Deu brado a falsa notícia sobre uma factura de mais de 9 mil euros pagos ao Solar dos Presuntos, pelos contribuintes, para que António Costa, o ministro da Cultura, Pilar del Río e um ex-ministro se banqueteassem a reboque de uma desculpa esfarrapada. Com o pretexto do centenário do nascimento de Saramago, essa grupeta encabeçada pelo primeiro-ministro foi almoçar a esse restaurante. Pouco depois começou a correr nas redes sociais a dita conta fake e muitos a partilharam. Eu própria o fiz, ainda que acrescentasse que poderia ser mentira. Mal se confirmou que aquela factura pertencia a outros clientes, quase todos os que a tinham postado apagaram-na. Já os boys and girls do Governo (alguém acredita que não pagam a “influencers digitais” como no tempo Sócrates?) aproveitaram para condenar à fogueira aquilo que tratam como a escumalha dos rumores, mentiras e boatos. Só que não. Na verdade, mesmo provando-se que aquela adição não correspondia ao repasto, ficou por apresentar a conta. Quanto é que, afinal, os portugueses desembolsaram para que Costa ou Adão e Silva fossem comensais no dito estabelecimento? Ou foi privado? E, já agora, faz sentido assinalar ocasiões desse tipo e desta forma? Ir almoçar no aniversário do Nobel porquê? Não é para ser miserabilista, mas em qualquer empresa ou perante qualquer orçamento familiar, espera-se transparência, prestação de contas e contenção, sobretudo em tempos de crise. E isto com os dinheiros próprios, quanto mais com os euros dos outros, como será o caso deste marisco ou destes bifes liquidados pelo contribuinte português. Ou o verdadeiro talão era ainda mais assustador?
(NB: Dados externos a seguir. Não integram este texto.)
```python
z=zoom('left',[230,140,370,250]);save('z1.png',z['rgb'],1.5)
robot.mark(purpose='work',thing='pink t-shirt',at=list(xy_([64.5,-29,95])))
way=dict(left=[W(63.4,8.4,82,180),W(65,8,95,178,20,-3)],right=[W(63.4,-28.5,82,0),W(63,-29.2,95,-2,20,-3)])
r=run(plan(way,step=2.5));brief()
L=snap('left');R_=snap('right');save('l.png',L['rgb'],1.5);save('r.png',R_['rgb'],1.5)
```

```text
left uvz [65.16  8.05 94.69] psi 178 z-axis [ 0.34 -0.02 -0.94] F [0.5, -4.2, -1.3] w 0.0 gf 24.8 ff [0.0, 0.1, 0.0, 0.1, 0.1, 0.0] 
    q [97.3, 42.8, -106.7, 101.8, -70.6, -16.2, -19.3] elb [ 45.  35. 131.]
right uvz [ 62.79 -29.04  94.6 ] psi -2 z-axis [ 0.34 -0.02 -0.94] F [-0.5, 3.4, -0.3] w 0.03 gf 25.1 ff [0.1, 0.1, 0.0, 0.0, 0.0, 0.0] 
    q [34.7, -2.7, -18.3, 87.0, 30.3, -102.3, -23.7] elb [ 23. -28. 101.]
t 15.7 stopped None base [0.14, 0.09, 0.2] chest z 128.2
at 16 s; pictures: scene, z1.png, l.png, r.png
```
Realmente, este assunto não é apenas trocos. Ao desmentido deveria ter-se seguido, de imediato e sem mais, esclarecimentos, a revelação da real factura – só isso reporia a verdade – e até a discussão da justificação para o encontro, de governantes a fazerem fotos para promover restaurantes, etc. Isso, sim, seria uma praça de gente madura, para citar Zeca Afonso. Acontece que, neste beco de gentalha soba, a coisa resolve-se com execuções sumárias e protecções primárias, numa atitude prepotente que viaja desde as pressões “não se pode tratar mal a filha de um Presidente de um país amigo” até ao familygate, passando pelo afastamento de Marques Vidal. Aliás, foi exactamente essa uma das razões pelas quais muitos partilharam a falsa factura – porque, apesar da sua excentricidade, ela era possível. Porque esse topete, esse informalismo e o devorar da coisa pública são a pedra-de-toque destes governos Costa. Factura de 10 mil euros com um pretexto da treta? Muitos acharam obsceno, mas plausível. Desta vez era tanga, mas todos sabem que já aconteceu. E que, perante tanta sabujice e genuflexão, receios de levar estes debates até ao fim e subserviência em doses generosas, irá acontecer mais vezes. Talvez sempre.
Teste rápido
Ontem assinalou-se o Dia Internacional pela Eliminação da Violência Contra as Mulheres. Sabe quantas já foram assassinadas em Portugal este ano?
Resposta: 28
Autoteste
Na foto de Annie Leibovitz:
1. Messi e Ronaldo estão quase deitados no tabuleiro (coisa que nenhum jogador faria) porque estão a ficar mais velhos e mais ceguetas;
2. O padrão daquelas maletas feias não corresponde ao de um tabuleiro de xadrez;
3. É gritante a banalidade da metáfora xadrezista;
4. Lixo e luxo misturam-se e até a foto é uma montagem;
5. O futebol não é elevado a jogo estratégico, mas os seus jogadores (também os adeptos?) são ridicularizados;
6. O que importa este tema? É só mais publicidade.
Antigénio
A insana gestão da covid era para salvar o SNS? Não. Actualmente, o tempo de espera em hospitais como o Santa Maria chega a ser superior a 24 horas. Agora, só falta filmarem as ambulâncias à porta e pedirem mais 15 dias para achatar a curva.
Progénio
A Autoridade da Concorrência promoveu pedidos de clemência para iniciar investigações. Resultou. Já houve oito participações desse género em 2022. A delação premiada funciona em Portugal.